In a frustrating shuffle known to millions, I recently paid one creditor with funds from a different line of credit. I don't normally pay debts with borrowed money, but we didn't have the cash. And after years of good relations, a merchant had decided to play hardball with a balance I had failed to resolve. Time flies when you are all tapped out and feeling uncooperative: 90 days after sending me the first bill, 60 days after denying my appeal, three weeks after a Final Notice, they sent in the bag men.

Though I have heard the tune in which Rihanna asks, in effect, if you happen to have the money you owe her, this was my first time getting a letter from a collections agency. I can report that there is something harmful to the customer-merchant relationship in being downgraded from buyer to deadbeat. After years of loyal patronage, I had been handed off to a north-metro operation that conducted its shakedown on blue paper and in Western Union prose. I viscerally disliked the sight of my name in its fonts from the 1980s. I was prepared to do whatever it took to get this call center out of our lives.

I normally stay on top of the finances, but we had been busy paying other expenses — some of them owed to the same vendor for purchases made by my wife. The charge in question had been laughably overpriced — marked up with swagger. And I now know I could have lived without this $521 impulse buy — like a pair of $200 stretch pants or $300 headphones. But I'd had no way of judging the value of these goods. In fact, I wasn't given a single term of the sale.
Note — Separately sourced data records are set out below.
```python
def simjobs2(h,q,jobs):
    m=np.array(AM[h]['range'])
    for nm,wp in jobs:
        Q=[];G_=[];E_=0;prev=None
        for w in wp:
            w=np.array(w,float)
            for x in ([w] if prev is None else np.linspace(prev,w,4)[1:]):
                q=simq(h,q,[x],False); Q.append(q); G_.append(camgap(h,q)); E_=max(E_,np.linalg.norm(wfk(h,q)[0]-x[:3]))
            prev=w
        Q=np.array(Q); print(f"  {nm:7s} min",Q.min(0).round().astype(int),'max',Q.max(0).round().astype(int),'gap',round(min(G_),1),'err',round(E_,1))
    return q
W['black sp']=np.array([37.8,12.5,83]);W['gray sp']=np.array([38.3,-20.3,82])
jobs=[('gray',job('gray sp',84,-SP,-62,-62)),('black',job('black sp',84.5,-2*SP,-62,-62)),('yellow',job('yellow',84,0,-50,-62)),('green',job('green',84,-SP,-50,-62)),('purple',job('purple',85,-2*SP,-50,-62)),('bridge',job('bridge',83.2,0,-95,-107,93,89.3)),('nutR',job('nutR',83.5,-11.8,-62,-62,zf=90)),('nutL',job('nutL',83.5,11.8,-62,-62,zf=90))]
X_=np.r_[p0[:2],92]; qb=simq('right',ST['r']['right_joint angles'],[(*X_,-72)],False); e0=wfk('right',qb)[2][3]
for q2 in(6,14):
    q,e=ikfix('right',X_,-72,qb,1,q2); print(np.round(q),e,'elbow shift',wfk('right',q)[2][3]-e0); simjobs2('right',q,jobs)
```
The vendor, not I, had decided I would be buying the service. The vendor withheld discussion of price, or cheaper alternatives, or any sort of context to help a person understand its value. It goes without saying that if I was not happy with this item, I could never get a refund.

And I absorbed these Dali-esque conditions of sale under subtle pressures thanks to a host of cultural norms, including the importance of being a good user of this particular product line, the importance of showing deference to this particular type of salesman, and, on a personal level, the importance of avoiding early death.

If you haven't guessed by now, all of this can only mean one thing: I had gone to the doctor.

• • •

The rising toll of outsized bills for mundane use of the health care system is unsustainable. Deductibles, a bland term for the cash expected of people who have already paid cash for protection against having to spend more cash, have risen 67 percent in the last five years. Thanks to this shifting of costs in order to slow premium increases and keep insurers competitive, "fully insured" Americans are on the hook, on average, for the first $1,320 of medical bills in large-employer plans and the first $2,000 in small-employer plans.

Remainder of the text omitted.